Some days the weight of it all becomes unbearable.
Its not just the things that are unique to my situation, though those are a large part of the heaviness. Living one paycheck away from God only knows what kind of financial disaster may befall is scary. Looking at the half-ton of hay left in the barn and Christmas rushing at me on the calendar and knowing the old gelding needs his teeth floated and my daughter wants to sign up for basketball and my life insurance premium is coming due and my son needs interventions and god, the house needs cleaning and things need fixing and I need a haircut and I forgot my meds and we're out of groceries and and and...makes my heart want to thump right out of my chest and go careening madly down the street. There's the faces of my kids and the other inmates at the zoo who all need some portion of time and attention, which becomes harder to give the more stressed out and tired I get. There's the ungodly amount of work waiting for me at my desk and the burden of finding a new hire before the job kills me.

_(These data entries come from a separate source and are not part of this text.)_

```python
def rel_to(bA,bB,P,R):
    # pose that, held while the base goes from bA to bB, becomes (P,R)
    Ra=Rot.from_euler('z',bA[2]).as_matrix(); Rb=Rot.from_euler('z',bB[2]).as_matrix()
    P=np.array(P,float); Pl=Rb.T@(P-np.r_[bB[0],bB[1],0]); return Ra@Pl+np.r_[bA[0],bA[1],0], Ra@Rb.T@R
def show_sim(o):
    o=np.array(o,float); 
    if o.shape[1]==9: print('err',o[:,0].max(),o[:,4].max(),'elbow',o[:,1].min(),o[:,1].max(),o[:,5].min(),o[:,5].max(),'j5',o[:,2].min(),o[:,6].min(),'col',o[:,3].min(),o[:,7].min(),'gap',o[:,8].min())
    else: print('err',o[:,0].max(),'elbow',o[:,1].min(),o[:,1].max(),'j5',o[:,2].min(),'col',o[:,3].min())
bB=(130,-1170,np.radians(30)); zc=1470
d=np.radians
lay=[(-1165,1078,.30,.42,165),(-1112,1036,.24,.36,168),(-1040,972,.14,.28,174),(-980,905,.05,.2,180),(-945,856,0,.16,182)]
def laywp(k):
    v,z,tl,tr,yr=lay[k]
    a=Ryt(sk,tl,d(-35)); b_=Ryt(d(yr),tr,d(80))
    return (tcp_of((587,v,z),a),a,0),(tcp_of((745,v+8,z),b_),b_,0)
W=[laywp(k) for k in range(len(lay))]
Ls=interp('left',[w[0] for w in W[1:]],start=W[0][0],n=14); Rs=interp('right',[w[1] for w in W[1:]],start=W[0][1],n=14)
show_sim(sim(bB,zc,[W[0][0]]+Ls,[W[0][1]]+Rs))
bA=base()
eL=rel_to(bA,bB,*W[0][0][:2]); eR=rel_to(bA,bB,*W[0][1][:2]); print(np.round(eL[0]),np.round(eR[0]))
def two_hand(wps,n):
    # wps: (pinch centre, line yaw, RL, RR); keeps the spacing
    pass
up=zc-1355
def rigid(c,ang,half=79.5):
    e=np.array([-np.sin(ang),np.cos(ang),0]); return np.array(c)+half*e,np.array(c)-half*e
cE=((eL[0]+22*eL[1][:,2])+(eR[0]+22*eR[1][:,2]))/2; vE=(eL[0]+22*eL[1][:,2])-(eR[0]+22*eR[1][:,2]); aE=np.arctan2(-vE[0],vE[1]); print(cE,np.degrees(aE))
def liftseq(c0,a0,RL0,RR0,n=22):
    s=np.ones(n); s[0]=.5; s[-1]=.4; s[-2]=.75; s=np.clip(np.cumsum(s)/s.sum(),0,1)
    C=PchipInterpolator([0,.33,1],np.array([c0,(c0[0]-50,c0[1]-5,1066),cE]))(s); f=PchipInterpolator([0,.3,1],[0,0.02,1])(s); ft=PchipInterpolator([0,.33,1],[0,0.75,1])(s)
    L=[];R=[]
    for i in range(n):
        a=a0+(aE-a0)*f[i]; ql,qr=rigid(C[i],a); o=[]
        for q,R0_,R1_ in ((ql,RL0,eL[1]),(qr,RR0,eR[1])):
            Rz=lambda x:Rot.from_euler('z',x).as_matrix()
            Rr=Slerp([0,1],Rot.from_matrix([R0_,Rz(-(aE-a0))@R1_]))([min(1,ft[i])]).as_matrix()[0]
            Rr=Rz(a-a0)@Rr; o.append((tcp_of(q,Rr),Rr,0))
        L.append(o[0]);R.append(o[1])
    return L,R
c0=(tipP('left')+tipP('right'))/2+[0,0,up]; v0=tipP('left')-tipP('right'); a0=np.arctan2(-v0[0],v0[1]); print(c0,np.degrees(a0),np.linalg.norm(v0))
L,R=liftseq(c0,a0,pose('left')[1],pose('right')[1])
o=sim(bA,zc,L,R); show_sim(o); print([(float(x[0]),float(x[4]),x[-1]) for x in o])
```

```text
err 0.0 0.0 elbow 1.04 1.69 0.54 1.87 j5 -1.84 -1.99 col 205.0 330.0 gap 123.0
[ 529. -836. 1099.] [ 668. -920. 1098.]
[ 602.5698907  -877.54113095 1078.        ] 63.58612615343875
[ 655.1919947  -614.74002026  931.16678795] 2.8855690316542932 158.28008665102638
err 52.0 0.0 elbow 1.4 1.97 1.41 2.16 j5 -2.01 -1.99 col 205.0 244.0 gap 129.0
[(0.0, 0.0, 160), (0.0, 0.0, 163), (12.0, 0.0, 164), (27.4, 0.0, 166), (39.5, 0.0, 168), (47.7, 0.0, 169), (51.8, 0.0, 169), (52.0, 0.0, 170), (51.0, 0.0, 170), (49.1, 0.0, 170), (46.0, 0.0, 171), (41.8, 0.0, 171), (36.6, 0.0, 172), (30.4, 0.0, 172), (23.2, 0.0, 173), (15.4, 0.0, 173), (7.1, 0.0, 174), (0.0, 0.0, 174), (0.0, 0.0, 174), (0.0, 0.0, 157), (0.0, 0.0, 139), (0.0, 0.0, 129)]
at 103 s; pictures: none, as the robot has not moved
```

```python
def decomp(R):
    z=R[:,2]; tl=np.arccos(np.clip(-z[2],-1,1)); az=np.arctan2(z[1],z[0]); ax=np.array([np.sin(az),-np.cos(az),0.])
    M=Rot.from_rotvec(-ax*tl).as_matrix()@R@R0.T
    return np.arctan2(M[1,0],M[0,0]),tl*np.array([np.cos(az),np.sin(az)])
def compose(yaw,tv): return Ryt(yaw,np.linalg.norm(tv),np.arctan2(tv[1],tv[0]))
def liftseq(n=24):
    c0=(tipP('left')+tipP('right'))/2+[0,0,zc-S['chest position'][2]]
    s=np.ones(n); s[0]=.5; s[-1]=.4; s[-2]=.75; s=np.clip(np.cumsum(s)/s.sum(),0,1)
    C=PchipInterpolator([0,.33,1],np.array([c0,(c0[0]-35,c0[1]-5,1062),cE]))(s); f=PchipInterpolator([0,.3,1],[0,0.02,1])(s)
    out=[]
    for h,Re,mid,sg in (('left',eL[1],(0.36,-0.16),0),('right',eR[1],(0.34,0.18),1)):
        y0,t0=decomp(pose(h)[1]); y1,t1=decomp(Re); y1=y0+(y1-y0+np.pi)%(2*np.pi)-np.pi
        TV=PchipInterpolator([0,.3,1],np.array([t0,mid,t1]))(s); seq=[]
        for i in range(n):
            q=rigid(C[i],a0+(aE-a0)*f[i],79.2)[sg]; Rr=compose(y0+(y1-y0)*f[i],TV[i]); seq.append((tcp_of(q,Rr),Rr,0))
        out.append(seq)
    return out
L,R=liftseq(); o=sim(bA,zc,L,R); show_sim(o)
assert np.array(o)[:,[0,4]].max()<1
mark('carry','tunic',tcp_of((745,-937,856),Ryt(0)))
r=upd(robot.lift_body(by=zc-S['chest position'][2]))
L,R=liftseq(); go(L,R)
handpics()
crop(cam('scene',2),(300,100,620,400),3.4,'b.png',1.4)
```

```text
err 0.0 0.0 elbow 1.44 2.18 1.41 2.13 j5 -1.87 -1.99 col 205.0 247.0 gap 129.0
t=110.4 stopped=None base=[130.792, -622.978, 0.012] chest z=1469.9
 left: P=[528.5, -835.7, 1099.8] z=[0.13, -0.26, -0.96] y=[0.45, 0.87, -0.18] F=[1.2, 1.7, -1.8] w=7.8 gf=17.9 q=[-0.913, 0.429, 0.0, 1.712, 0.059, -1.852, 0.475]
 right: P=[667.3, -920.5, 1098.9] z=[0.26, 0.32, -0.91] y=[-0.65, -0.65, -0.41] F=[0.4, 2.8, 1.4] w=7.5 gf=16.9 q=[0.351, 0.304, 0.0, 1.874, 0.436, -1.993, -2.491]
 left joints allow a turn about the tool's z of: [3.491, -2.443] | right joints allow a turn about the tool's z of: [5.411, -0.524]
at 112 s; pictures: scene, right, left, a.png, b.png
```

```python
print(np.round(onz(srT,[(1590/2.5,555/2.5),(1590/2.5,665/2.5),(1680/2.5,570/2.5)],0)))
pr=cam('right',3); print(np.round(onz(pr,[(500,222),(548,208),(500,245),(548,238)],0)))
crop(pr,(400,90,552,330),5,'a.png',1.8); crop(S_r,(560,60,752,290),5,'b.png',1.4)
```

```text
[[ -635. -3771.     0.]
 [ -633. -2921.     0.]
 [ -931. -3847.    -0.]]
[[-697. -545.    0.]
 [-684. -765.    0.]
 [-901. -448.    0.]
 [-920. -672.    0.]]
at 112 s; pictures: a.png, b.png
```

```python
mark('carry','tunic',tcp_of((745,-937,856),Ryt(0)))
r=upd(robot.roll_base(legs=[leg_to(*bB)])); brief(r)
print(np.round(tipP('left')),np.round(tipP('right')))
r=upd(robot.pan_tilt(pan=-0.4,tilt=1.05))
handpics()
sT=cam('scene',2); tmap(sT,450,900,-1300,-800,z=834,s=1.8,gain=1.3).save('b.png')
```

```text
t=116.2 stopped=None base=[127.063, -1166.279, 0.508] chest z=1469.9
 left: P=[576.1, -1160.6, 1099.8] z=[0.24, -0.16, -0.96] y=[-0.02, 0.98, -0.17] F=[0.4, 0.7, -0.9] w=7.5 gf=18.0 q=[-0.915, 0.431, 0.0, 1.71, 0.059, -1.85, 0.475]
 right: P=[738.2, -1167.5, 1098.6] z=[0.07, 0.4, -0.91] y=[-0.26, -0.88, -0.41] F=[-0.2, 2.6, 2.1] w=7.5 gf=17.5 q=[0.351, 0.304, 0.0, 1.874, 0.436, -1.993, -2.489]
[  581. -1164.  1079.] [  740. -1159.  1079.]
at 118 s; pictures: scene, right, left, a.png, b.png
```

There's the worrying about so many things and so many people.
There's the stuff that we all go through - am I doing the right things with my kids? Setting the right examples? When I make decisions about life, career, finances, am I making the right ones? Am I OK with my loved ones? Am I OK with God? AM I DOING THIS RIGHT?
So.
Thursday I will cook a big ass turkey and all the trimmings and I will sit down at the table with my kids and my ex husband (yes, we do holidays together) and I will try, for at least one day, to put these things out of my mind and remember to be damned grateful for all the things that I DO have and stop worrying about the things I don't.
I have parents who support me in so many ways you can't even imagine. Who love and listen and care and give, time and money and hugs and words.
I have beautiful, amazing children. Children who are funny and smart and creative and kind. Children who are sensitive and special and miraculous. Children who out of the blue will come up to me and squeeze me around the middle and tell me they love me "more than the whole everything."
I have friends who love me. Friends that come get me with their rig so I can ride my horse somewhere outside of my own pasture. Friends who drive cross country to see me. Friends who take me out to listen to a band when I'm so stressed out I can't breathe. Friends who send me funny emails and make me laugh. Friends who pray for me all the time. Friends who find little ways to pick up some of the balls I drop. Friends who live in the box on my my desk, that share their daily struggles and joys and who listen to mine. Friends who write comments here and other places that show me they are listening and that they care.
I have these furballs, big and small, who bring meaning and joy to my life. The warmth and weight of the purring cat on my lap, the dogs curled around my chair as I type, the horses who rumble and look happy when I emerge from the house. My horses who let me hug them and hang on them and who put their soft noses near my face and breathe their horsey breath on me. My silly little chickens who follow me around whenever I'm out by the barn and who give me breakfast almost every day.
And I realize that sometimes the heavy thing that I feel is not the burden of responsibility, but a large, solid blanket of love and support that wraps me up and helps me carry the weight of all the other things.